Last week proved to be tough for growing stocks. Many of the fathers of the fastest growing technology in the market collided, especially during the second half of the week. Withdrawal is likely primarily a function of some gains as many of these stocks have risen since the end of the coronavirus market crash in March.
Of course, many of these stocks were due to a correction. After all, stocks may not be significantly upward forever. Eventually, they become overrated. Therefore, a return on these shares was largely appreciated. But the downturn may also have caused some stocks to outperform.
Three big growth stocks that look like good buy-in options after last week’s sale are cloud-based data companies MongoDB (NASDAQ: MDB), monitoring and analytics platform provider Datadog (NASDAQ: Ddog), and telehealth and virtual care companies Teladoc Health (NYSE: TDOC) and Livongo Health (NASDAQ: LVGO).
MongoDB: Down 18%
Following this week’s sell-off, MongoDB shares are now down 18% from the top, giving today’s investors a much better entry point than many other investors have paid for the shares this summer.
MongoDB has been able to continue to grow its business rapidly – even through the pandemic. The company revenue for the quarter ending April 30, 2020 (MongoDB fiscal first quarter 2021), increased 46% year-on-year. This was particularly an acceleration from the 44% growth in the previous quarter. The company even raised the low end of its 2021 fiscal revenue outlook by $ 10 million, instructing that 2021 fiscal revenue be between $ 520 million and $ 530 million.
“While the impact from COVID-19 will be longer than we initially expected at the beginning of this fiscal year, we are seeing clear signs that the current environment is strengthening long-term trends toward digital transformation and cloud migration,” said CEO MongoDB Dev Ittycheria in publishing the company’s first quarter earnings. “MongoDB is a clear beneficiary of these trends and we will continue to invest to take full advantage of this market opportunity.”
Datadog: Down 23%
Shares of Datadog are down 23% since reaching a high of $ 98.99 earlier this month. However, Datadog’s core business is booming. While second-quarter revenue growth slowed from an 87% growth rate in Q1, it was still a strong 68% year-on-year increase.
The company’s customers with contracts boasting recurring annual revenue of $ 100,000 or more since the end of Datadog’s second quarter were particularly 71% year-on-year, at 1,015.
Looking ahead, the company provided a full picture for $ 566 million to $ 572 million in revenue. Analysts expected 2020 revenues of $ 564 million.
Livongo Health and Teladoc: down 19% and 23% respectively
Finally, there are Livongo Health and Teladoc – two companies whose reserves plummeted last week after they announced they planned to relocate and merge their businesses – a move that would make them undisputed executives in telehealth and virtual care.

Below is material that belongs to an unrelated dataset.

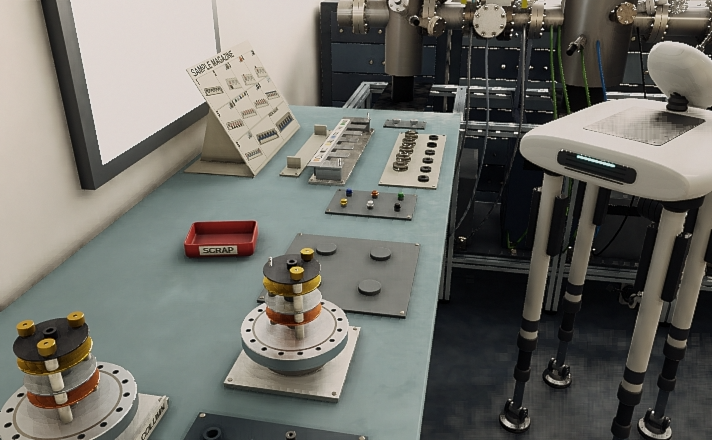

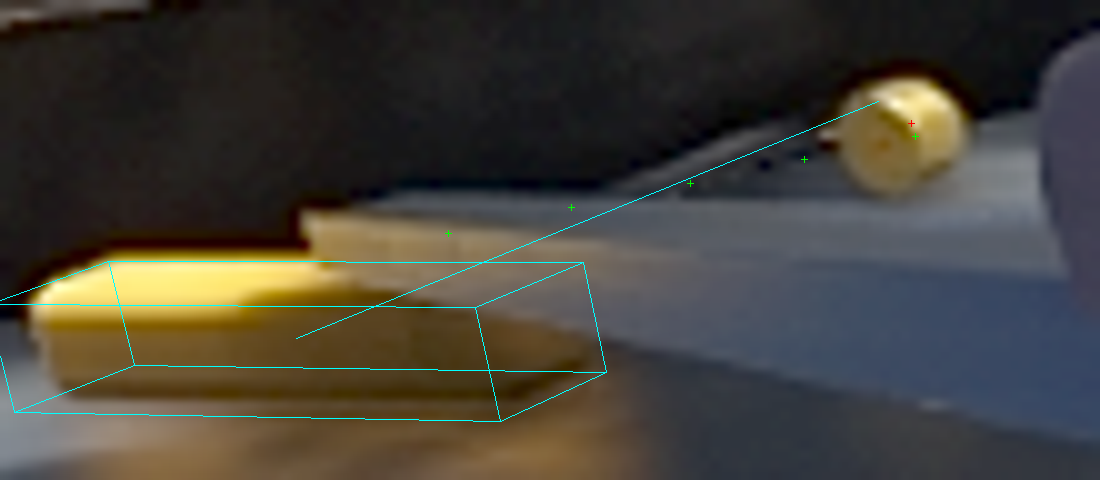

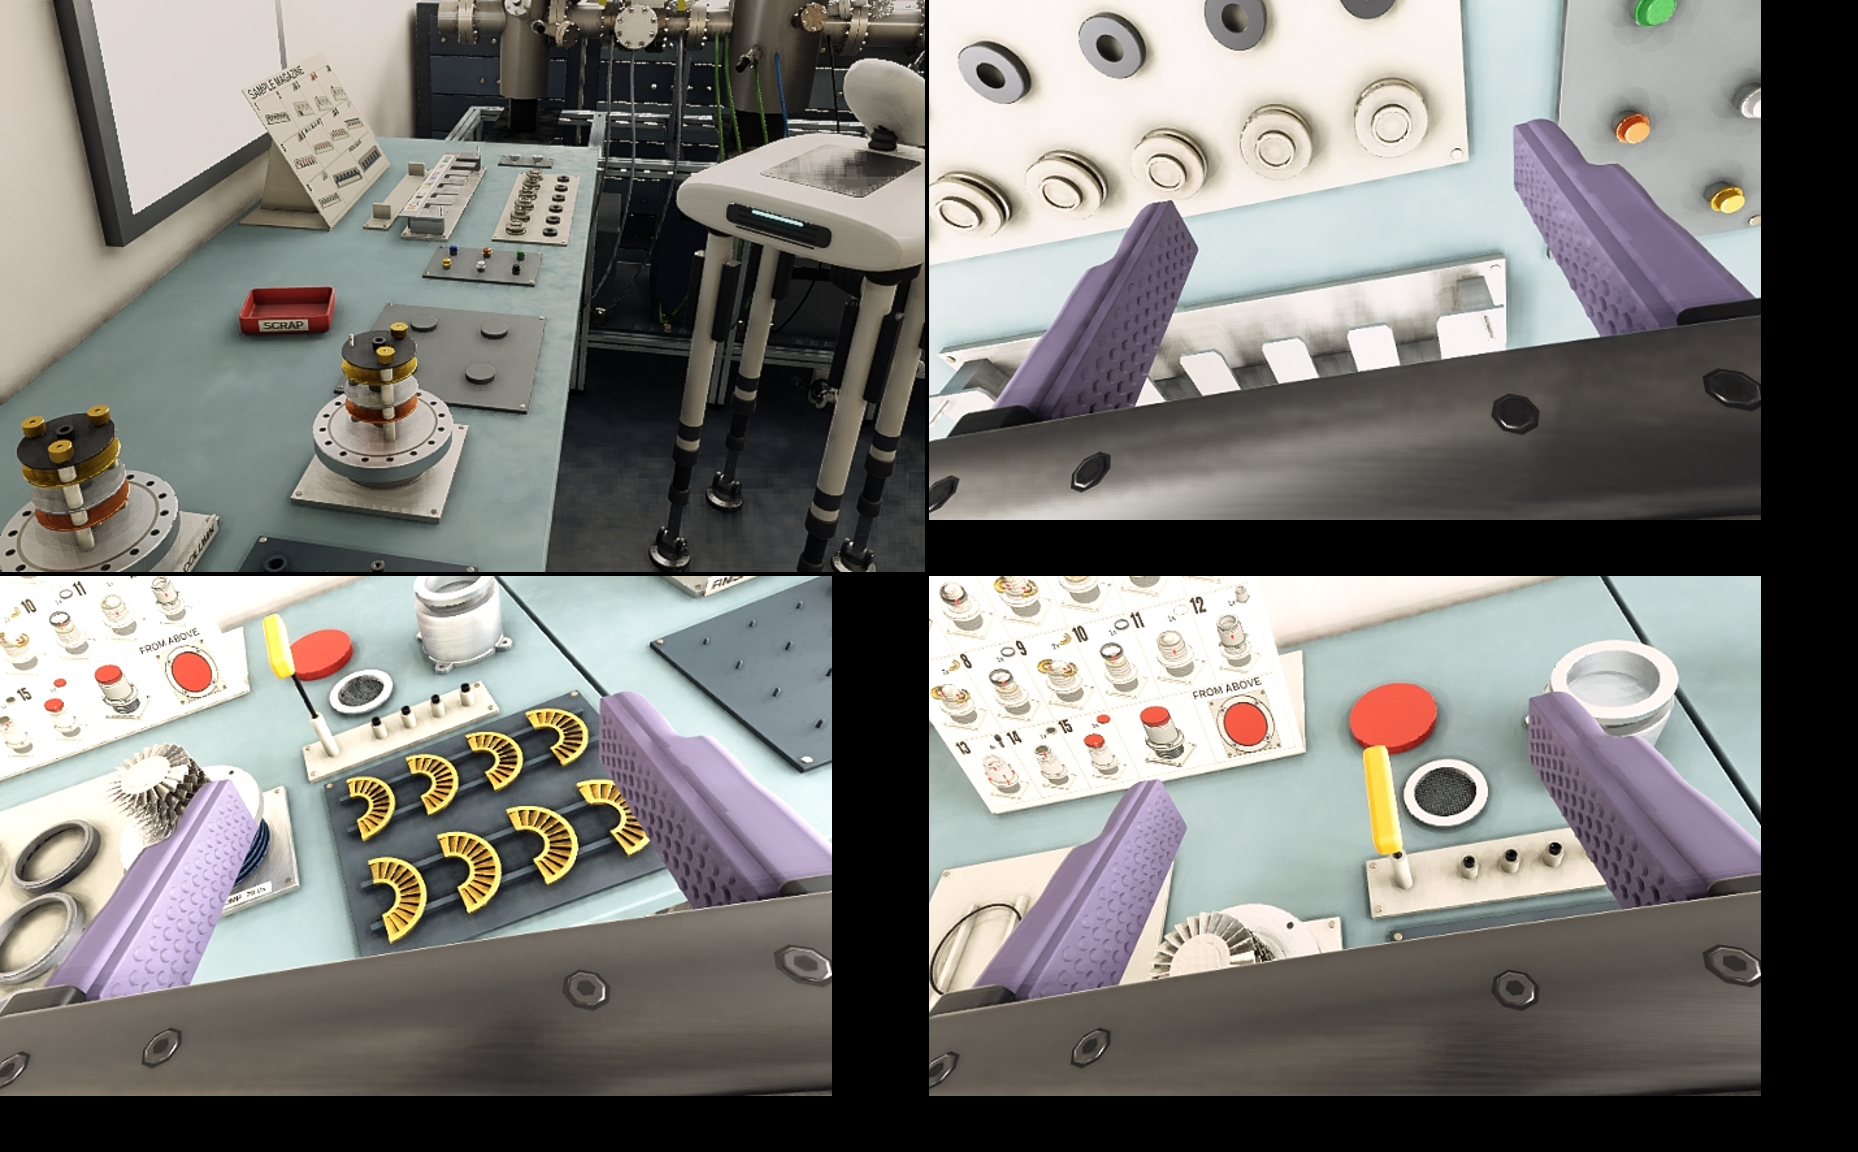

The two companies estimate the combination will go to $ 100 million in revenue synergy by the end of the second year after the merger closes. Moreover, they forecast $ 500 million of revenue-based synergies based on flow-through level by 2025. Considering that the two companies generate only $ 923 million in annual revenue together today, this is a projection.
Investors buying into these wireless technology companies are taking part in a tremendous growth history. Livongo Health, a company specializing in virtual care solutions for people with chronic conditions, had second-quarter revenue growth of 125% year-on-year to $ 91.9 million. Telehealth platform provider Teladoc has seen second-quarter revenue grow 85% year-over-year.
Of course, there is always the risk that the union will not close. But even as individual units, Livongo Health and Teladoc Health also have excellent competitive positioning – and their shares have fallen 19% and 23%, respectively, from the all-time highs.
Expect more instability ahead
While these stocks look attractive today, it does not mean that the prices they saw on Friday will be the lowest they trade with from now on. Growth stocks can be very volatile as investors constantly try to revalue the present value of stocks today based on wild forecasts for future growth. Small changes in sentiment for the growth trajectories of these companies can cause significant fluctuations in their prices.
However, looking at five years and beyond, these rapidly evolving technology companies will continue to gain market share and improve their offering to their customers, making them the critical technology of the future and ultimately rewarding investors. Most importantly, their scalable business models are likely to generate significant profits over a long period of time. But investors will have to exercise patience because these companies are still investing heavily in the huge growth opportunities ahead of them.